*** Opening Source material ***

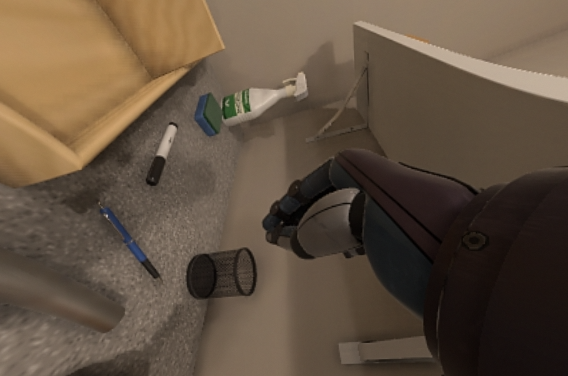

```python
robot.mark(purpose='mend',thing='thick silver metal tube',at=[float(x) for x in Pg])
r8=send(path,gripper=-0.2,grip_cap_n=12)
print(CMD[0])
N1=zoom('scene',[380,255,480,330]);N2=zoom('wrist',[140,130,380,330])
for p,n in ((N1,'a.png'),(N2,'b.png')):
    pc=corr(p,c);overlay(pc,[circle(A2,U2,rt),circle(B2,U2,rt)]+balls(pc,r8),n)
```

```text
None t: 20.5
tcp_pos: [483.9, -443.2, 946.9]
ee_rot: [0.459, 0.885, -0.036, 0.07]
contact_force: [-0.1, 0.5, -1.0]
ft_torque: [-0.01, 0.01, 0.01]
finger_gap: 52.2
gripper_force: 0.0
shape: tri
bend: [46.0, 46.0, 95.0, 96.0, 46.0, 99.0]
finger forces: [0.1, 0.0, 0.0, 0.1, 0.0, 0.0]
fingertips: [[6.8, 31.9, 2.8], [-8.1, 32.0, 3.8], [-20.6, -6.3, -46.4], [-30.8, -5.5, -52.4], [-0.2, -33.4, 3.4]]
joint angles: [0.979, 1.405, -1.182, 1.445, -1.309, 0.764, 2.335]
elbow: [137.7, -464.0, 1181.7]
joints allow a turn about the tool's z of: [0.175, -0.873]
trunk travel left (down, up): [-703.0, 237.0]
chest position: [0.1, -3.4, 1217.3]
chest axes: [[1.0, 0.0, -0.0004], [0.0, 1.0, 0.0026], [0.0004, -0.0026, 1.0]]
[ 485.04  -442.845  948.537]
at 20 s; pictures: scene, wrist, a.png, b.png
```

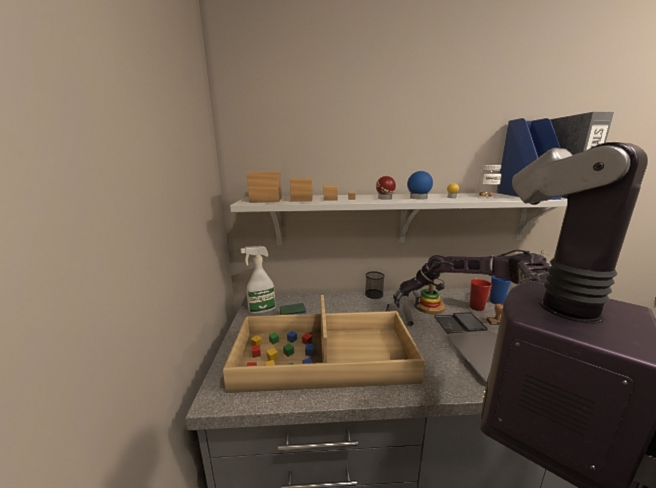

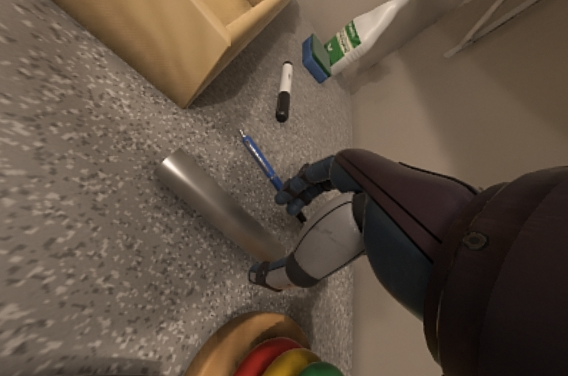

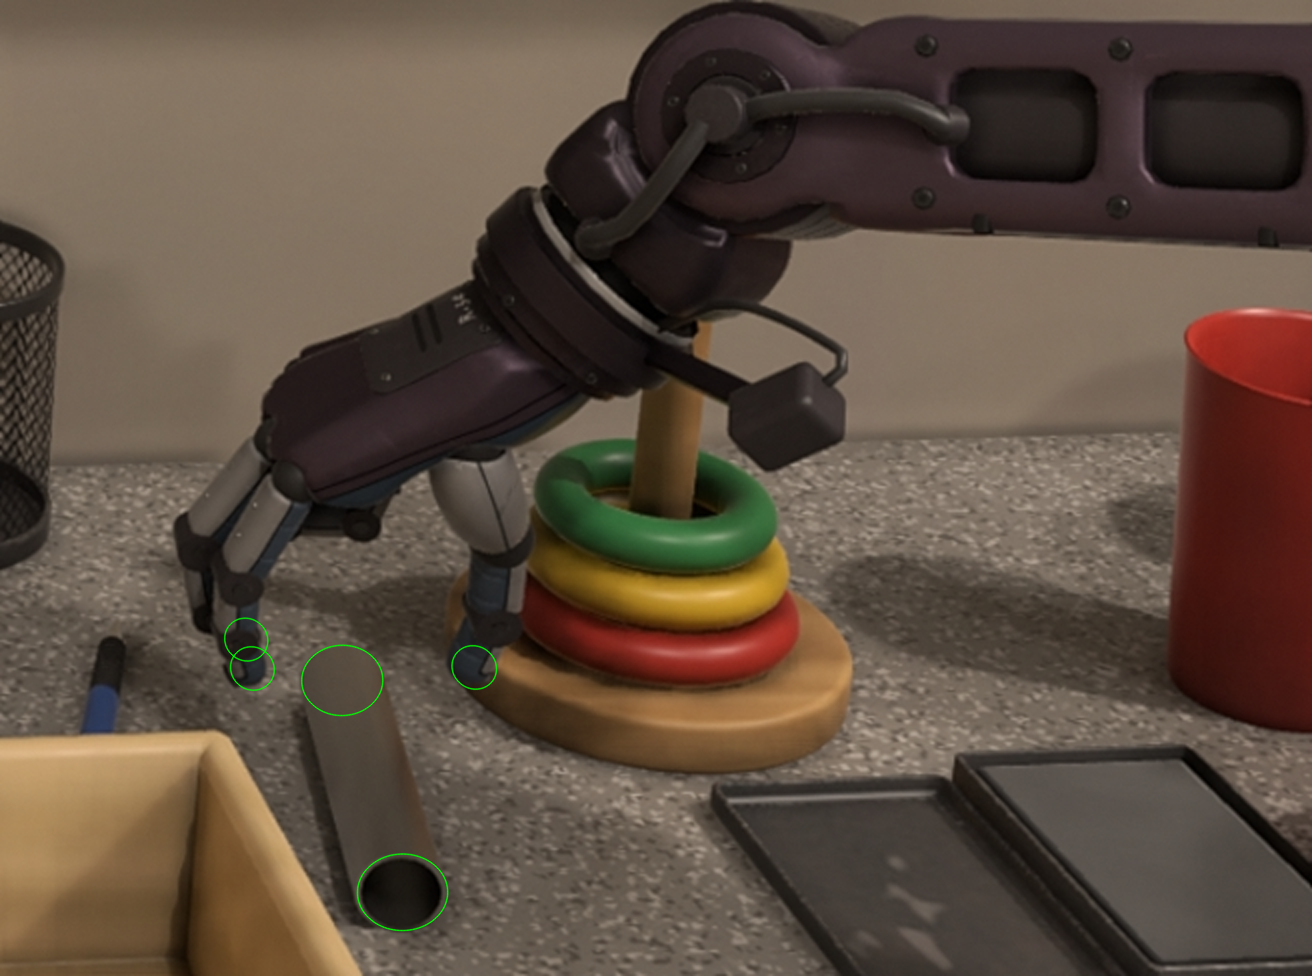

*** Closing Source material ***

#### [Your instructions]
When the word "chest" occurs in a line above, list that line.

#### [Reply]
chest position: [0.1, -3.4, 1217.3]
chest axes: [[1.0, 0.0, -0.0004], [0.0, 1.0, 0.0026], [0.0004, -0.0026, 1.0]]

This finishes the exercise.